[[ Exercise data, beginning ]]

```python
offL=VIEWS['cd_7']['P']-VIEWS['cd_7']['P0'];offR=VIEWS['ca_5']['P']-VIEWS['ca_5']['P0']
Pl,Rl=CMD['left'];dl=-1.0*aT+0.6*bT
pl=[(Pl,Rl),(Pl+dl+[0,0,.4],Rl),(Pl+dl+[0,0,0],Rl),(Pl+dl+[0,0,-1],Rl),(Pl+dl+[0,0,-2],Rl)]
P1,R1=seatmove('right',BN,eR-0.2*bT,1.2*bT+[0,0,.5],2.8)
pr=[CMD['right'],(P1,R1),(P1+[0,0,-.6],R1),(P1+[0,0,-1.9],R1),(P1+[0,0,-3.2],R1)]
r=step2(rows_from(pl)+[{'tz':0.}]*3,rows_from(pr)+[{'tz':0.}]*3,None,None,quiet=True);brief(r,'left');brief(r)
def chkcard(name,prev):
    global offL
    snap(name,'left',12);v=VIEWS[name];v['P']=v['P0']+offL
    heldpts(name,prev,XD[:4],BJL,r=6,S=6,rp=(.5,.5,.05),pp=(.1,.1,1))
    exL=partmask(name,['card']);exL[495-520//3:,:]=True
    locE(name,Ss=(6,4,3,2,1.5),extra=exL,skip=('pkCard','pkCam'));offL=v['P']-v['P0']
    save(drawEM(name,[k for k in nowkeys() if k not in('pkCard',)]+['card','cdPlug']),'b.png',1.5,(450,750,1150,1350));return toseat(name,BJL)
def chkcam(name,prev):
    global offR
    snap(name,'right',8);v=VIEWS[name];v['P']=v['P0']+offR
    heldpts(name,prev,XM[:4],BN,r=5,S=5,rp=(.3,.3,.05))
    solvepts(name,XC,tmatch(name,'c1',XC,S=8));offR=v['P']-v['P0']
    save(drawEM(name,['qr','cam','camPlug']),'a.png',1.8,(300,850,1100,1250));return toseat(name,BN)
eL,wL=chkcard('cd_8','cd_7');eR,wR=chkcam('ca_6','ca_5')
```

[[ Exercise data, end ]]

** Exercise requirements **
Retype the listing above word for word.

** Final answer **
```python
offL=VIEWS['cd_7']['P']-VIEWS['cd_7']['P0'];offR=VIEWS['ca_5']['P']-VIEWS['ca_5']['P0']
Pl,Rl=CMD['left'];dl=-1.0*aT+0.6*bT
pl=[(Pl,Rl),(Pl+dl+[0,0,.4],Rl),(Pl+dl+[0,0,0],Rl),(Pl+dl+[0,0,-1],Rl),(Pl+dl+[0,0,-2],Rl)]
P1,R1=seatmove('right',BN,eR-0.2*bT,1.2*bT+[0,0,.5],2.8)
pr=[CMD['right'],(P1,R1),(P1+[0,0,-.6],R1),(P1+[0,0,-1.9],R1),(P1+[0,0,-3.2],R1)]
r=step2(rows_from(pl)+[{'tz':0.}]*3,rows_from(pr)+[{'tz':0.}]*3,None,None,quiet=True);brief(r,'left');brief(r)
def chkcard(name,prev):
    global offL
    snap(name,'left',12);v=VIEWS[name];v['P']=v['P0']+offL
    heldpts(name,prev,XD[:4],BJL,r=6,S=6,rp=(.5,.5,.05),pp=(.1,.1,1))
    exL=partmask(name,['card']);exL[495-520//3:,:]=True
    locE(name,Ss=(6,4,3,2,1.5),extra=exL,skip=('pkCard','pkCam'));offL=v['P']-v['P0']
    save(drawEM(name,[k for k in nowkeys() if k not in('pkCard',)]+['card','cdPlug']),'b.png',1.5,(450,750,1150,1350));return toseat(name,BJL)
def chkcam(name,prev):
    global offR
    snap(name,'right',8);v=VIEWS[name];v['P']=v['P0']+offR
    heldpts(name,prev,XM[:4],BN,r=5,S=5,rp=(.3,.3,.05))
    solvepts(name,XC,tmatch(name,'c1',XC,S=8));offR=v['P']-v['P0']
    save(drawEM(name,['qr','cam','camPlug']),'a.png',1.8,(300,850,1100,1250));return toseat(name,BN)
eL,wL=chkcard('cd_8','cd_7');eR,wR=chkcam('ca_6','ca_5')
```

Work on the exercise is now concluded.